Value-Add a Driving Force
Investors are also turning to value-add deals as a viable acquisition option with high returns. In fact, the value-add strategy may be one of the driving forces behind increased deal volume, making transactions possible where they might otherwise not come to fruition.
“Many of our borrowers have funds that have been raised because there are certain returns promised to investors. One of the only ways to really manufacture a more attractive return is to say you’re going to buy a property and improve its operations,” says Brendan Coleman, managing director and head of Walker & Dunlop’s Washington, D.C.–based debt and structured finance group. “Maybe on the surface, at first, a property may not seem like that great of an investment, but buyers know they can really grow the NOI [net operating income] even if they bought it at a low cap rate.”
Coleman says value-add deals are attractive because they’re a way to easily manufacture yield, though, he says, by their nature, they haven’t broken many records for high transaction volume.
“While it’s a really attractive product type, the buildings themselves are going to be older, sometimes distressed properties, so they tend to be much smaller deals when it comes to cost,” he explains. “It’s pretty hard to find a $100 million value-add deal for a 20-year-old or [older] building.”
Good to the Core
Coming into 2019, high-rise transactions are expected to continue to be hot. After notable declines in 2017, transaction activity for the product type increased 41.9% on an annual basis in 2018. JLL notes that high-rise development is booming, accounting for 26.2% of the current development pipeline. Until high-rise urban development subsides, the firm predicts the market is likely to see further narrowing in cap-rate spreads between garden-style and urban product. That trend may drive more investment in core-plus, rehab, and value-add deals as investors hunt for ways to increase their ROI.

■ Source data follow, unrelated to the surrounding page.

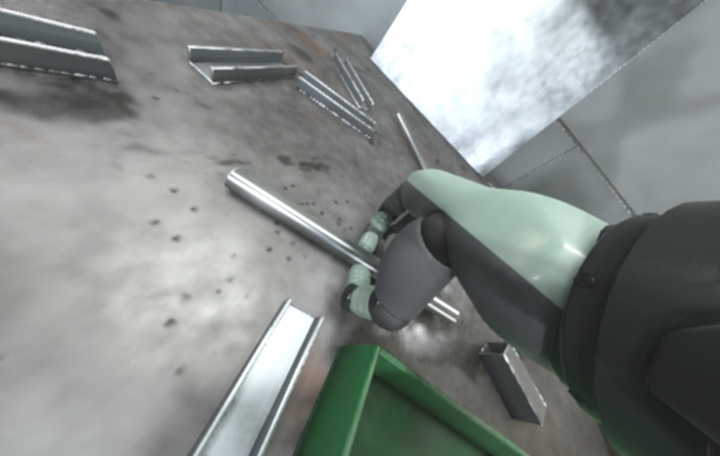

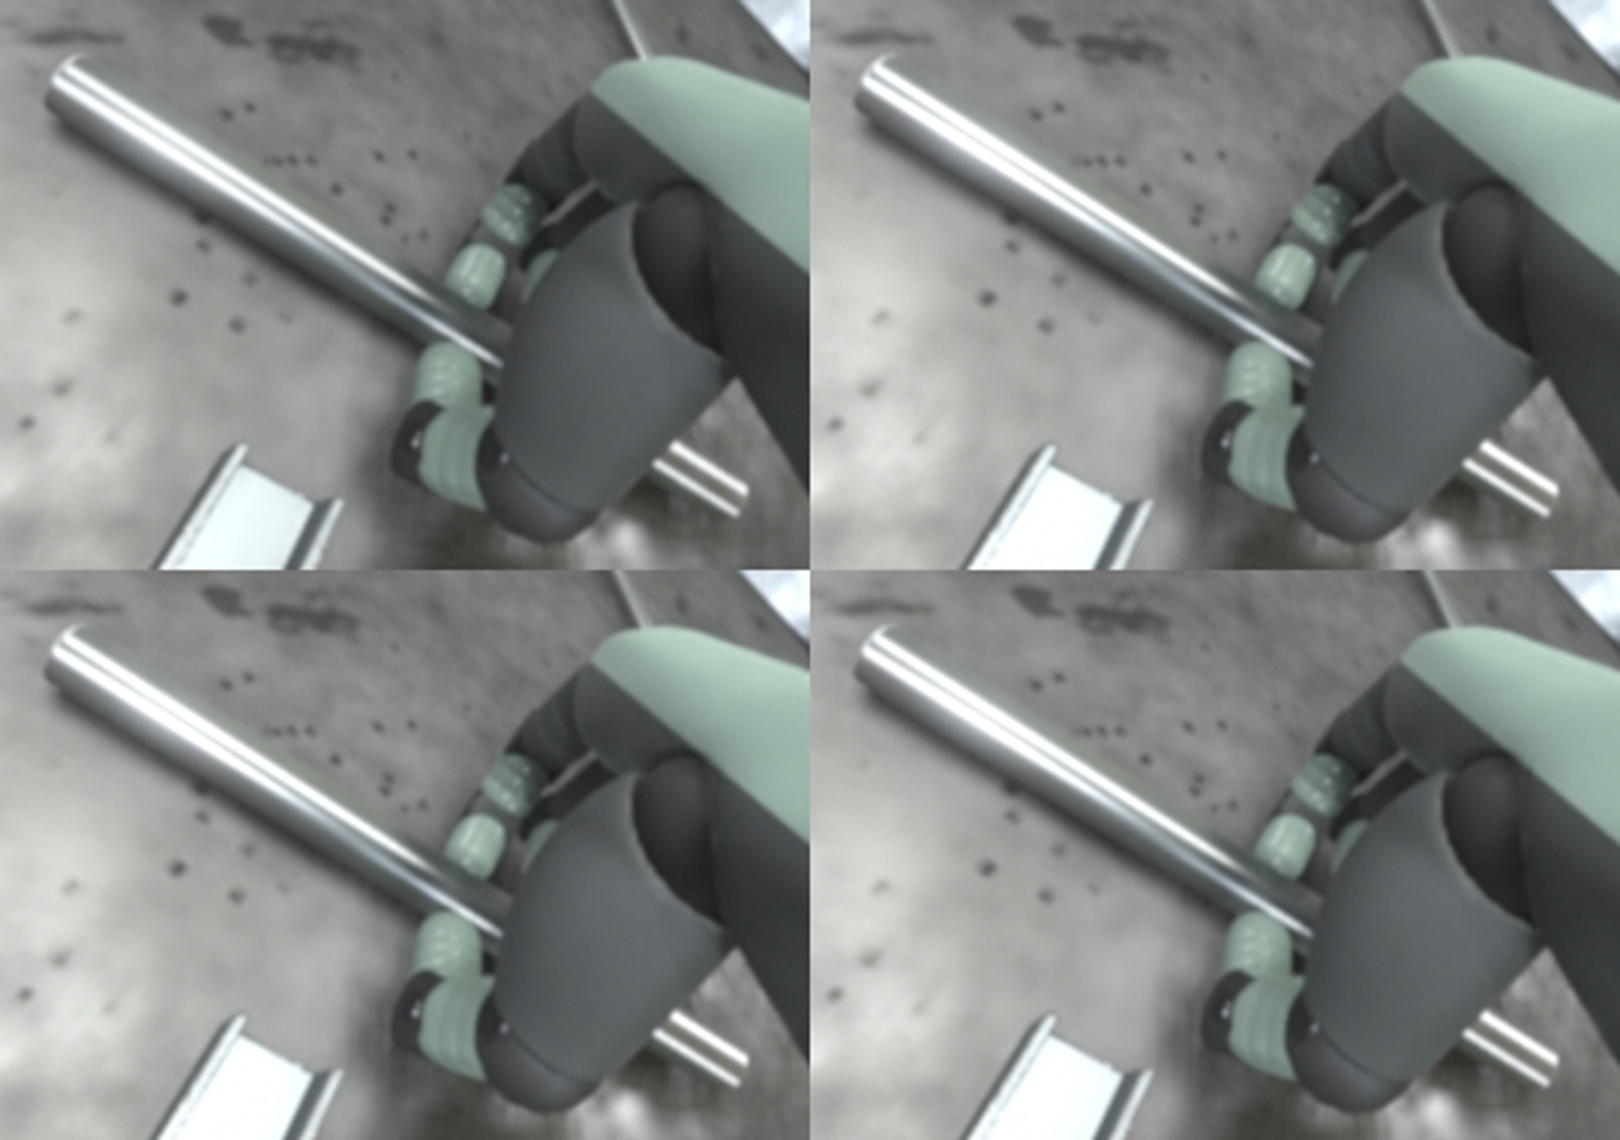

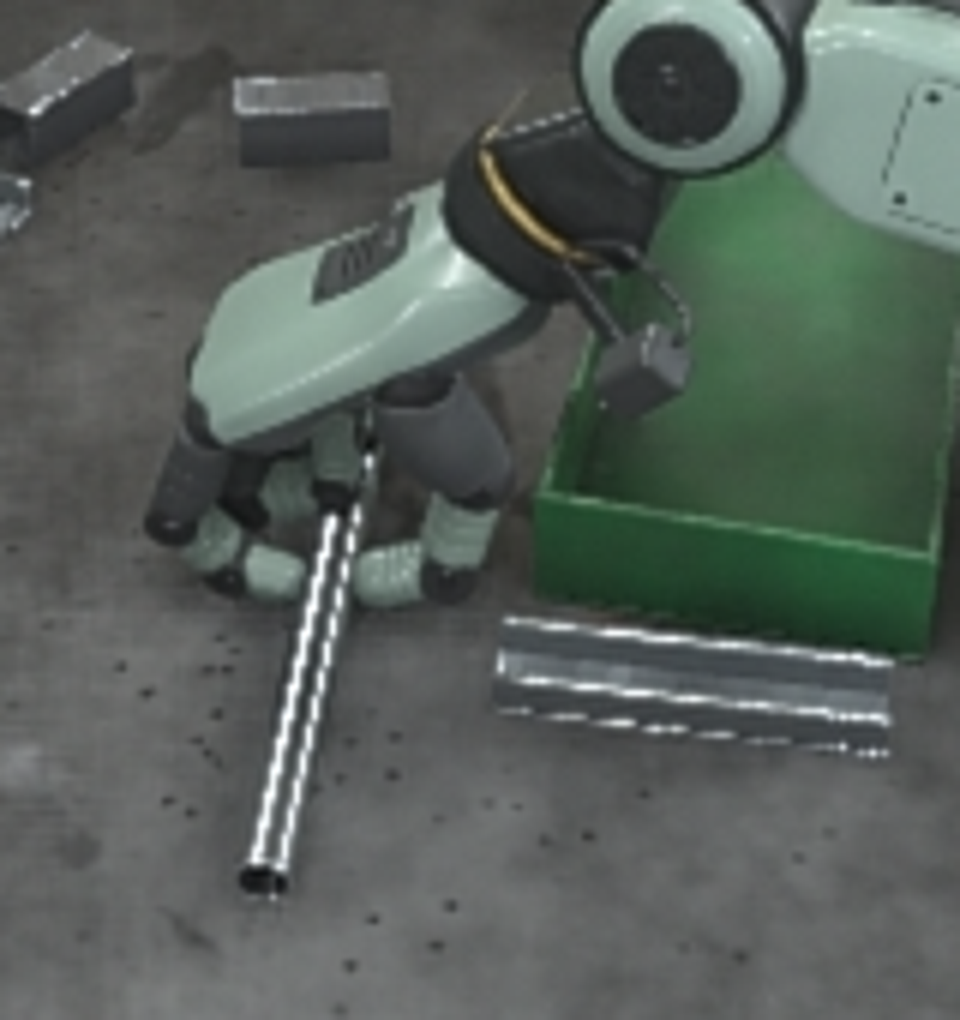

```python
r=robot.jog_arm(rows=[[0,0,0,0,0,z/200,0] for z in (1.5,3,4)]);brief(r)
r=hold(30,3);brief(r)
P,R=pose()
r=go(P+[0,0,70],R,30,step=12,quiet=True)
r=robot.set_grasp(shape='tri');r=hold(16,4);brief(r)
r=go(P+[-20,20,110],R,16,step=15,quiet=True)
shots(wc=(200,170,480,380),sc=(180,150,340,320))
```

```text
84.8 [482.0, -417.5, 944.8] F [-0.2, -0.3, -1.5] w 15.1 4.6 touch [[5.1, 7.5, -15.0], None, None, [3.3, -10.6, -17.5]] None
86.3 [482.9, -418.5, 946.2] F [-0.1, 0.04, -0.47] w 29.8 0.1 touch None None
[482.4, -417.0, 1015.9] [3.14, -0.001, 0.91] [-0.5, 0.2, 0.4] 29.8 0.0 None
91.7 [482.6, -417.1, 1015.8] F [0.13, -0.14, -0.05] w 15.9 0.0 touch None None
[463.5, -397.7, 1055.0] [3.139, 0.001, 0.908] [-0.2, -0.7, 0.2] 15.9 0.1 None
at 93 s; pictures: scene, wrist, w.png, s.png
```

Though deal volume increased for 2018 amid rising interest rates, RCA’s Costello predicts there might be challenges to the transaction landscape and cap-rate expansion as we move forward.
“Cap rates are low right now, and they continued to get lower in the third quarter, and everyone keeps asking me why we haven’t seen them go up yet,” he says. “If they go up, I think it might change the appetite of parties on both sides. Buyers will start to be a little more cautious and start asking for concessions, and sellers aren’t going to be as willing to make cuts. Buyers and sellers will move further apart from price expectations, and deal volume may suffer before anything else.”
As for what all this means for the new year, JLL predicts in its report that, due to the stronger-than-expected activity at the end of 2018, “full-year [2018] U.S. transaction volumes [are expected] to increase by more than 10.0%, followed by a 3% decrease in 2019.”
Time will tell what kind of impact last year’s stirring multifamily success will have on transaction volume in 2019.